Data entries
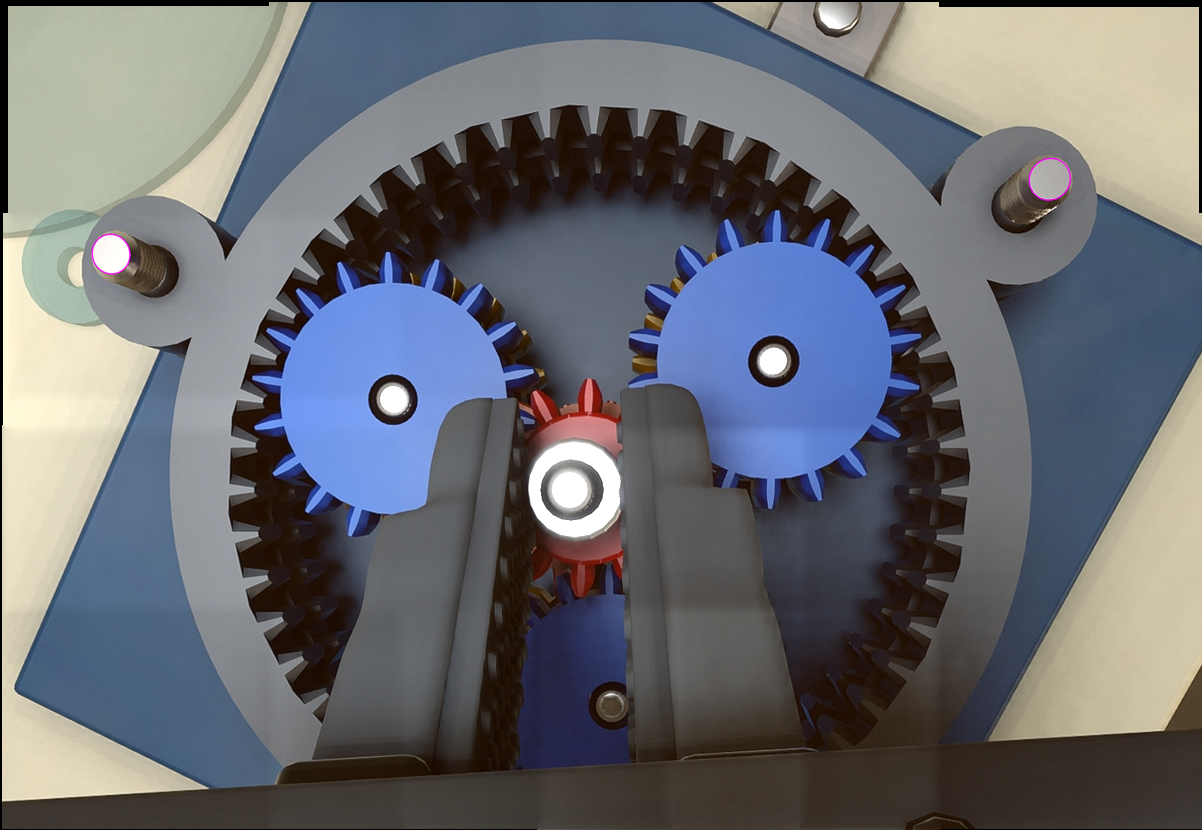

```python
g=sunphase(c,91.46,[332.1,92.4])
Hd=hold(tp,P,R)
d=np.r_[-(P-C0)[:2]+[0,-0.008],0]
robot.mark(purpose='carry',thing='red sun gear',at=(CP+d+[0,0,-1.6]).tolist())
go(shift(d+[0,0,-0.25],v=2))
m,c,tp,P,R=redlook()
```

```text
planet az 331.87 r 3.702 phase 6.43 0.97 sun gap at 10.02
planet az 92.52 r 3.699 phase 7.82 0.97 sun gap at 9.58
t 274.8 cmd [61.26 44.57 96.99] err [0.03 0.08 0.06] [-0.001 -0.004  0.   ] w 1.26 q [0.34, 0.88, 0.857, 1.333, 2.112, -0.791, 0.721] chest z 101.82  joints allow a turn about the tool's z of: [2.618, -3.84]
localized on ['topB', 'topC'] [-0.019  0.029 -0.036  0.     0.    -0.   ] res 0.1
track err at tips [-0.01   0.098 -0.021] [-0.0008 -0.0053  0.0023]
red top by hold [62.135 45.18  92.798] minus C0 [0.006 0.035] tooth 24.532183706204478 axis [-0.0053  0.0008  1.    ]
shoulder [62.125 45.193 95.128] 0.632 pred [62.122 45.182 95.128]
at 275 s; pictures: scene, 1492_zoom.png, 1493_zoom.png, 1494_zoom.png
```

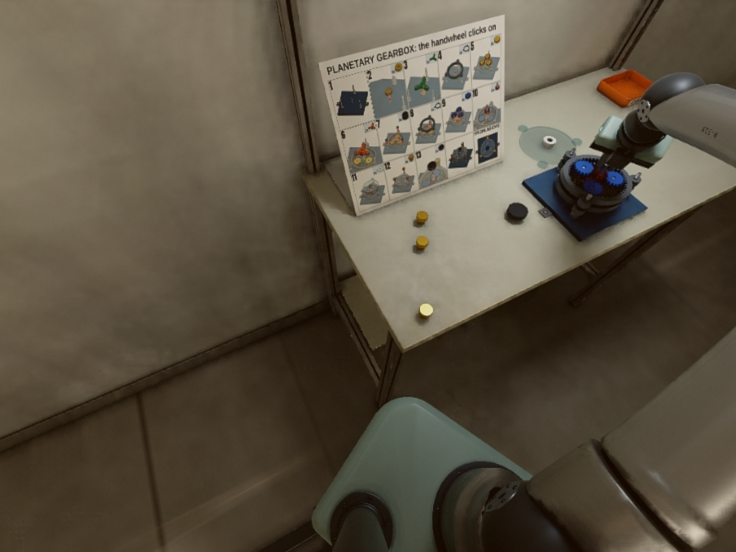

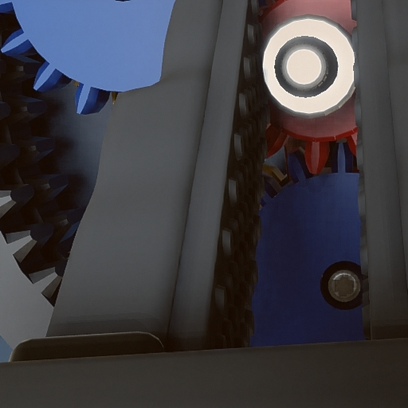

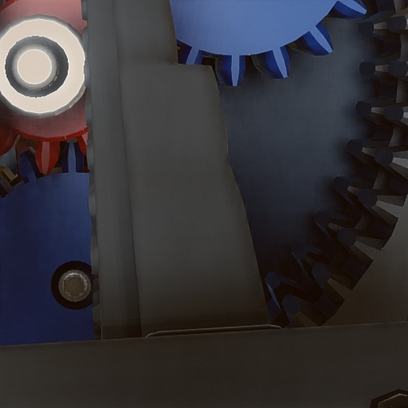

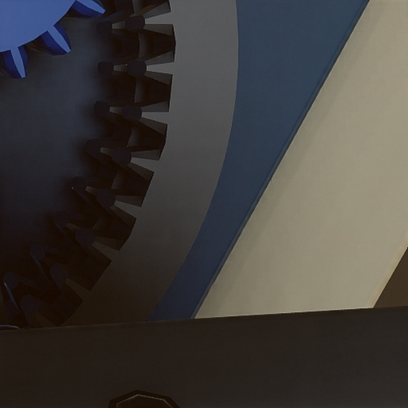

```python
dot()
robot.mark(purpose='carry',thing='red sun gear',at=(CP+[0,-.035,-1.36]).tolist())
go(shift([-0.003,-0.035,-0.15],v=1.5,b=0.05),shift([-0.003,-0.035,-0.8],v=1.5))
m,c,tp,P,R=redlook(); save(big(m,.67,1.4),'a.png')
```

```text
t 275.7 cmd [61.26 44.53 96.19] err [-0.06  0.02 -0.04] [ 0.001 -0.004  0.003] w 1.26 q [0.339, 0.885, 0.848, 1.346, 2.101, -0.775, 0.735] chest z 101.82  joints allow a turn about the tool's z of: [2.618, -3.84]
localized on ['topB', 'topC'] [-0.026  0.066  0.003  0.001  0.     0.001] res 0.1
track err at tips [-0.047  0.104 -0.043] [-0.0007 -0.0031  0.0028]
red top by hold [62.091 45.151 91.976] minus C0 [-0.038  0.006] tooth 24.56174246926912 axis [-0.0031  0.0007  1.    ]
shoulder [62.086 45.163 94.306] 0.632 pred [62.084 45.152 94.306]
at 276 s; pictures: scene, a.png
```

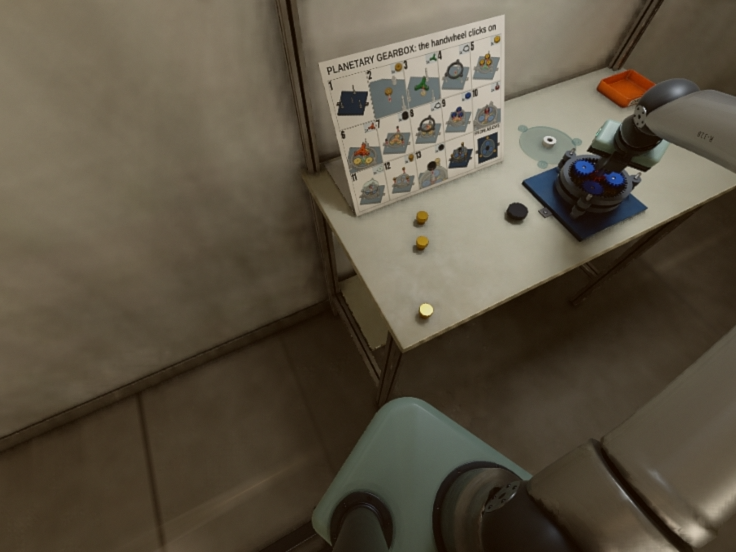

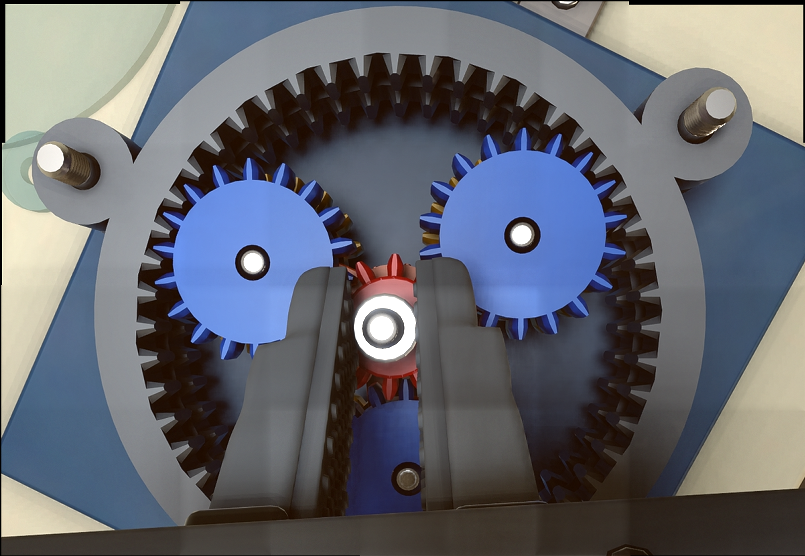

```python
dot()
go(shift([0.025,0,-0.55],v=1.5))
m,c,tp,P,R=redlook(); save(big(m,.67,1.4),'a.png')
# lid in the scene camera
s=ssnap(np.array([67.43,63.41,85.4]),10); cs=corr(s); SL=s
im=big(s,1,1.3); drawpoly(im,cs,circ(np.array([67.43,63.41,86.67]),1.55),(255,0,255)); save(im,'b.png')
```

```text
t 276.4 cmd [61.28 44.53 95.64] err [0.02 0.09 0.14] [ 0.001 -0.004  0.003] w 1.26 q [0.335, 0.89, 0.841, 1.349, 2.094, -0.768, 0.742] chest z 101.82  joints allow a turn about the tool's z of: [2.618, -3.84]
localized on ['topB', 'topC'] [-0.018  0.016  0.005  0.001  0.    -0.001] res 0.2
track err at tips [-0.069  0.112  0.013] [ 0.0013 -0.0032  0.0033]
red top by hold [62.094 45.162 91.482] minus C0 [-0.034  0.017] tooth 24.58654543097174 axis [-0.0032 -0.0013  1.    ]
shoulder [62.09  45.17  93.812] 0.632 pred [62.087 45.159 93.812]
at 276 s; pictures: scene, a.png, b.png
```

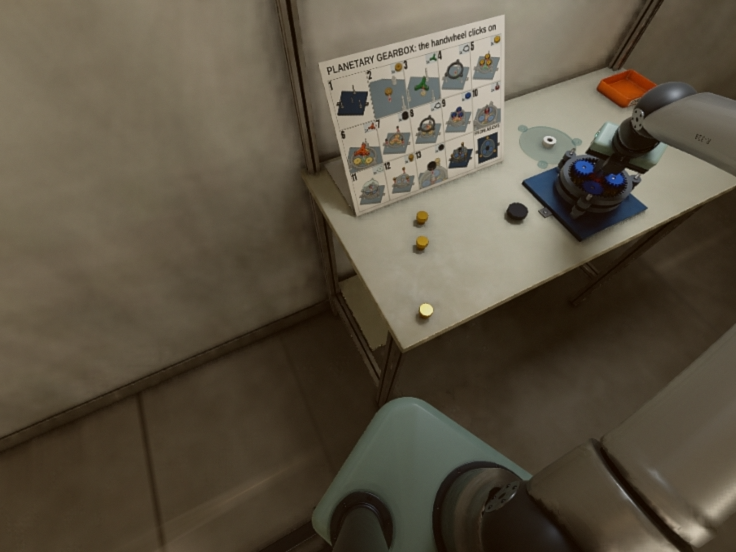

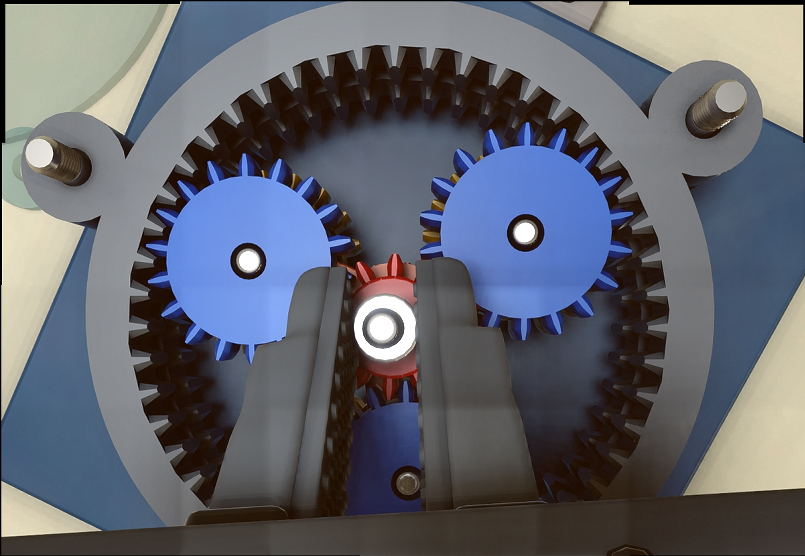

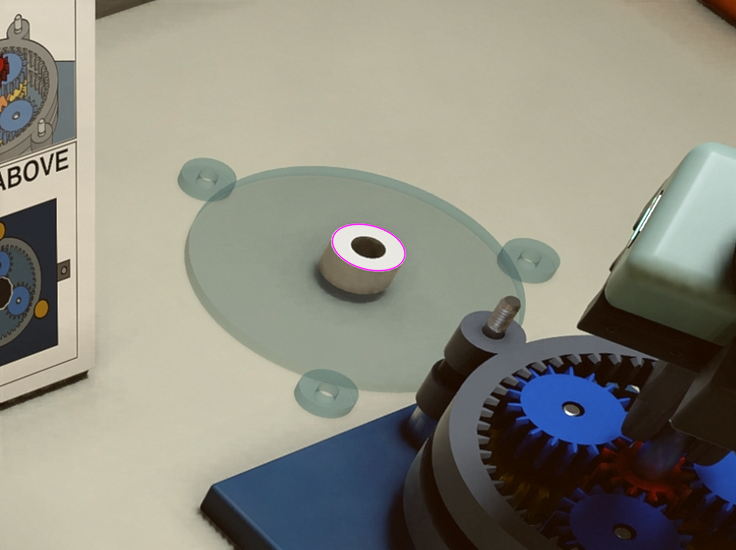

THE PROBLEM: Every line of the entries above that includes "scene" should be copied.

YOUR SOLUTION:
at 275 s; pictures: scene, 1492_zoom.png, 1493_zoom.png, 1494_zoom.png
at 276 s; pictures: scene, a.png
# lid in the scene camera
at 276 s; pictures: scene, a.png, b.png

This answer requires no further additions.